Maintaining High Code Standards with Quality Gates in CppDepend
- Introduction
- Video tour
- Quality Gates and Build Failure
- Creating and Customizing Quality Gates
- Exploring Quality Gates Status
Introduction
A Quality Gate is a check on a code quality fact that must be enforced before releasing and eventually, before committing to source control. A Quality Gate can be seen as a PASS/FAIL yardstick for software quality.
A dozen of default Quality Gates are proposed by CppDepend related to measures like technical debt amount, code coverage or amount of issues with particular severity.
Notice that special red / yellow / green losange icons shows Quality Gates status: fail / warn / pass.
Video tour
Quality Gates and Build Failure
Quality Gates can be used to fail the build when certain yardsticks are not-verified.
When at least one Quality Gate fails, CppDepend.Console.exe returns a non-zero value that can be used to fail the build.
Creating and Customizing Quality Gates
What makes CppDepend unique is that a Quality Gate is a C# LINQ Query that can be easily created, edited and customized. For example if you wish to enforce a certain amount of code coverage through a Quality Gate, you can just write:
// <QualityGate Name="Percentage Code Coverage" Unit="%" />
failif value < 70%
warnif value < 80%
codeBase.PercentageCoverage
Notice also the special clauses failif (mandatory clause) and warnif (optional clause) that are specific to CppDepend CQLinq. codebase.PercentageCoverage is actually a C# statement that CppDepend evaluates.

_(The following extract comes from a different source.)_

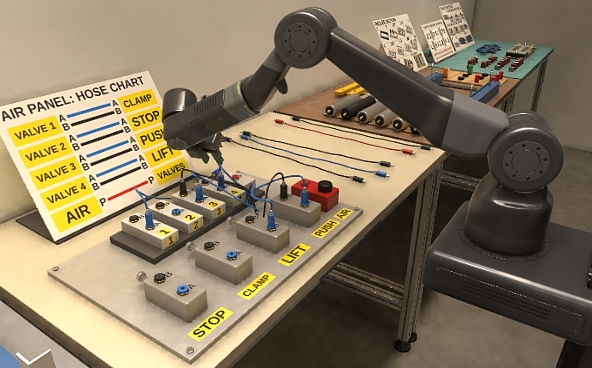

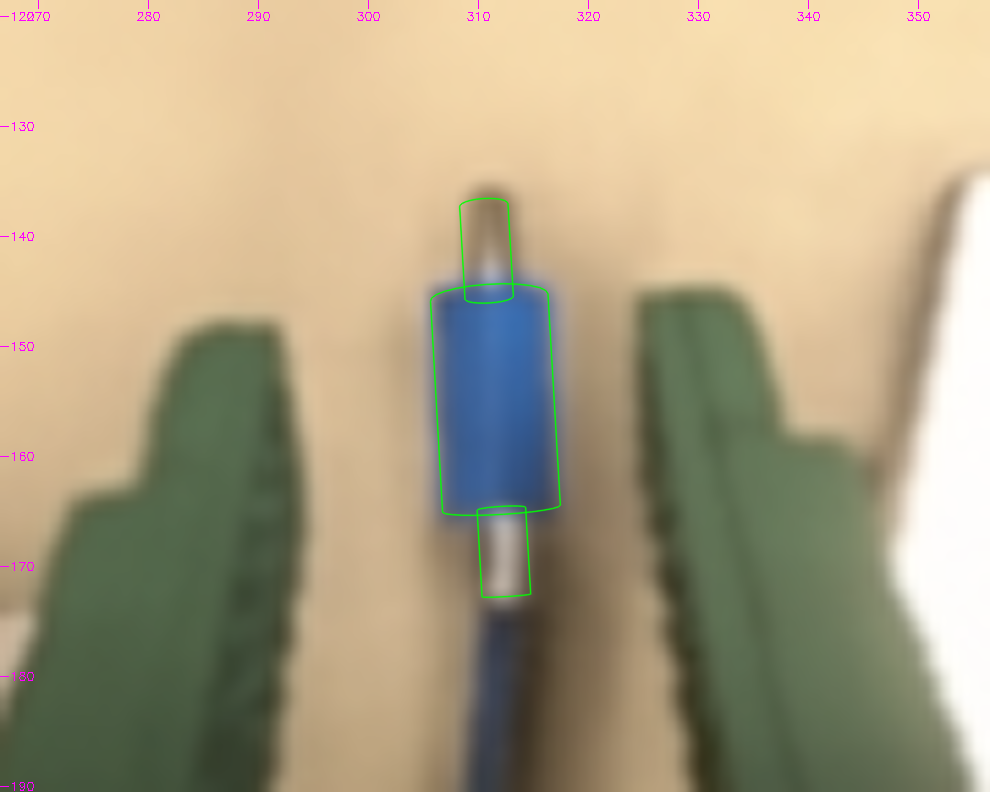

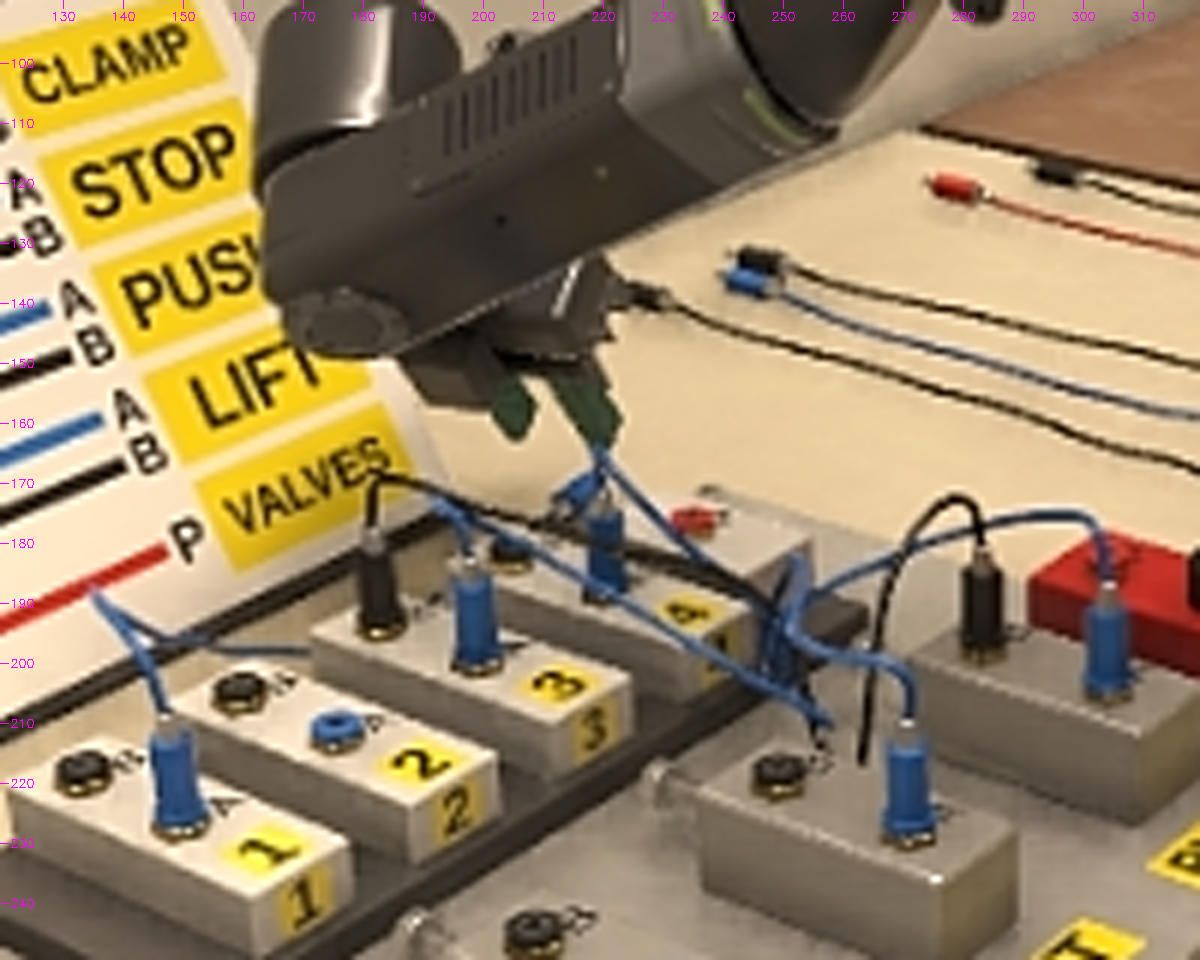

Notice the special header if comment that defines the Quality Gate name and unit. The unit here is the string "%". It can be optionally repeated after after the thresholds for readability purpose.
A Quality Gate can also determine a measure based on the diff since baseline.
For example the Quality Gate below is ensuring that the overall technical-debt doesn't grow beyond certain thresholds, since the baseline.
Notice that a <Description> tag can be used to describe the Quality Gate for non-developers.
// <QualityGate Name="New Debt since Baseline" Unit="man-days" />
failif value > 2 man-days
warnif value > 0 man-days
let debt = Issues.Sum(i => i.Debt)
let debtInBaseline = IssuesInBaseline.Sum(i => i.Debt)
select (debt - debtInBaseline).ToManDay()
//<Description>
// This Quality Gate fails if the estimated effort to fix new or worsened
// issues (what is called the *New Debt since Baseline*) is higher
// than 2 man-days.
//
// This Quality Gate warns if this estimated effort is positive.
//
// Debt documentation: http://www.CppDepend.com/docs/technical-debt#Debt
//</Description>
Finally notice that when defining a Quality Gate threshold, the keyword value must be replaced with the keyword count
if the LINQ query is returning rows instead of returning a scalar.
This is useful to make the Quality Gate result more informative when it makes sense.
Exploring Quality Gates Status
The set of Quality Gates status is queryable from C# LINQ queries.
The Dashboard summarizes the Quality Gates status. A single click generates a LINQ query that shows the detailed status for each Quality gate.
Quality Gates statuses are also provided in HTML+js report.
Prioritizing issues fix and the Breaking-Point metric
The Breaking-Point of an issue or of a set of issues, is the time point from now to when the estimated cost-to-fix the issue(s) will reach the estimated cost to leave the issue(s) unfixed.
The breaking point is the debt divided by the annual-interest. For example if the estimated cost-to-fix the debt is equal to 10 man-days and the estimated annual-interest is equal to 2 man-days per year, then the breaking point is equal to 5 years from now.
Notice that a breaking point which is lower than a year means that during the next 12 months, it is estimated that it would be cheaper to fix the debt than not to fix it.
Notice also that a breaking point is not measured through man-time like debt or annual-interest (a man-month or a man-year), but rather through regular duration (months or years). Breaking point values are typed with TimeSpan.
When it comes to prioritizing issues to fix first, the issue severity is an important parameter. As a reminder: the severity is the discrete measure of the annual-interest. Hence the higher the annual-interest, the more important it is to fix.
However, given a certain severity level, not all issues are equal. Some will demand more effort to fix. This is estimated through the technical-debt measure. Hence, to estimate the Return On Investment (ROI) of an issue fix, it makes sense to estimate the debt divided by the annual-interest. This estimation is the breaking-point for which the lower the value, the higher the ROI.
Let's specify that in the set of default rules, issues that are relative to new problems since the baseline, such as API breaking changes, code elements quality getting even worse, new code elements not tested... are issues which produce a higher annual-interest and thus a higher severity than the other issues. This complies with the best practice to fix recently introduced issues first.